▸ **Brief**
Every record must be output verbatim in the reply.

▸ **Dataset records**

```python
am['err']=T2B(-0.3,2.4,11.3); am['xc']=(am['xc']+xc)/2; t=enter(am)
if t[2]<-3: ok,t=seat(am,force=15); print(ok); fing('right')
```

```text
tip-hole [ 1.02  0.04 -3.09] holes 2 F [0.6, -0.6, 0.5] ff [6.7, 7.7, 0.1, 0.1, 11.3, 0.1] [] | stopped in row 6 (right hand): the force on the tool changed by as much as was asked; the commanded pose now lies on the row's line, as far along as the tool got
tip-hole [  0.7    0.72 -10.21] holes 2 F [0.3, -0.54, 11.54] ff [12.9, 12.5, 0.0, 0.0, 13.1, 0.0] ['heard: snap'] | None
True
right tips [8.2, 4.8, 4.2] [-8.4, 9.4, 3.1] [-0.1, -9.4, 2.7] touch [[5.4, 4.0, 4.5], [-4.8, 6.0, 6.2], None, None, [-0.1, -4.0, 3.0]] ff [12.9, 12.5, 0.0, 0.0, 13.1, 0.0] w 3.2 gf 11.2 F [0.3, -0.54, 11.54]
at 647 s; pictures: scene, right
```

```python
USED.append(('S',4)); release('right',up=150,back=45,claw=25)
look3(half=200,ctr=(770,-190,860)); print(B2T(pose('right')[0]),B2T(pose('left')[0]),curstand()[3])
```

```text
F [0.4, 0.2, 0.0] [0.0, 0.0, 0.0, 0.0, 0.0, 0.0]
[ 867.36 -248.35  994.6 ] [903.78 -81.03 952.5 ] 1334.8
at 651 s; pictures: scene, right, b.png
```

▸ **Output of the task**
```python
am['err']=T2B(-0.3,2.4,11.3); am['xc']=(am['xc']+xc)/2; t=enter(am)
if t[2]<-3: ok,t=seat(am,force=15); print(ok); fing('right')
```

```text
tip-hole [ 1.02  0.04 -3.09] holes 2 F [0.6, -0.6, 0.5] ff [6.7, 7.7, 0.1, 0.1, 11.3, 0.1] [] | stopped in row 6 (right hand): the force on the tool changed by as much as was asked; the commanded pose now lies on the row's line, as far along as the tool got
tip-hole [  0.7    0.72 -10.21] holes 2 F [0.3, -0.54, 11.54] ff [12.9, 12.5, 0.0, 0.0, 13.1, 0.0] ['heard: snap'] | None
True
right tips [8.2, 4.8, 4.2] [-8.4, 9.4, 3.1] [-0.1, -9.4, 2.7] touch [[5.4, 4.0, 4.5], [-4.8, 6.0, 6.2], None, None, [-0.1, -4.0, 3.0]] ff [12.9, 12.5, 0.0, 0.0, 13.1, 0.0] w 3.2 gf 11.2 F [0.3, -0.54, 11.54]
at 647 s; pictures: scene, right
```

```python
USED.append(('S',4)); release('right',up=150,back=45,claw=25)
look3(half=200,ctr=(770,-190,860)); print(B2T(pose('right')[0]),B2T(pose('left')[0]),curstand()[3])
```

```text
F [0.4, 0.2, 0.0] [0.0, 0.0, 0.0, 0.0, 0.0, 0.0]
[ 867.36 -248.35  994.6 ] [903.78 -81.03 952.5 ] 1334.8
at 651 s; pictures: scene, right, b.png
```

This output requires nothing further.